$a)\ \text{We take two elements } x_1\text{ and } x_2\in X, x_1\neq x_2.\\ \text{Then we find }f(x_1) \text{ and } f(x_2), f(x_1)\neq f(x_2).\\ \text{As } Y \text{ is Hausdorff there exist two neighbourhoods }U\text{ and }\\ V\text{ in Y}: f(x_1)\subset U,\ f(x_2)\subset V,\ U\cap V=\empty.\\ \empty=f^{-1}(U\cap V)=f^{-1}(U)\cap f^{-1}(V).\\ \text{We found two neighbourhoods }f^{-1}(U)\text{ and }f^{-1}(V)\\ \text{of } x_1 \text{ and } x_2\text{ respectively such that }f^{-1}(U)\cap f^{-1}(V)=\empty.\\ X\text{ is Hausdorff}.\\ b)\text{ We should show that } f(x)=g(x)\text{ on the set of all the boundary points of }X.\\ \text{Let }x_0\text{ be a boundary point of }X.\\ \text{We reach }x_0\text{ from the side of }X:\\ \lim_{x\rightarrow x_0}f(x)=f(x_0)\text{ (f is continuous)}.\\ \lim_{x\rightarrow x_0}g(x)=g(x_0)\text{ (g is continuous)}.\\ f(x)=g(x)\text{ for all the interior points.
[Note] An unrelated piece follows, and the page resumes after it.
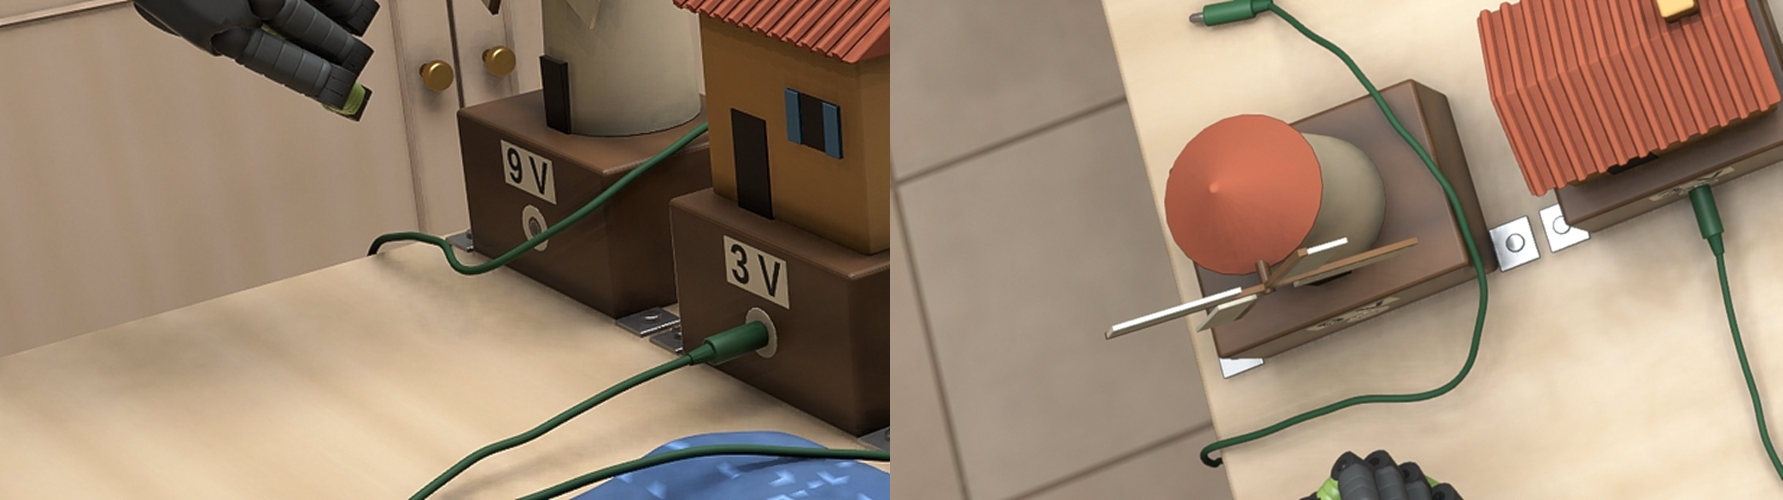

So }f(x_0)=g(x_0).$

c) We take a point $(x,y)\notin \Gamma.$ Because $y\neq f(x)$ and $Y$ is Hausdorff, there exist disjoint open sets $V,\ V^{\prime}$ with $f(x)\in V$ and $y\in V^{\prime}$. $f$ is continuous, so $U=f^{-1}(V)$ is open with $x\in U$. We see that $U\times V^{\prime}$ is an open neighborhood of $(x,y)$ that does not intersect the graph. Indeed, if we suppose (for contradiction) that $(z,f(z))\in U\times V^{\prime}$, then it would follow that $f(z)\in V^{\prime}$. However, $z\in U=f^{-1}(V)$ which means that $f(z)\in V$. Thus, $f(z)∈V\cap V^{\prime}$ contradicting the fact that $V,\ V^{\prime}$ are disjoint.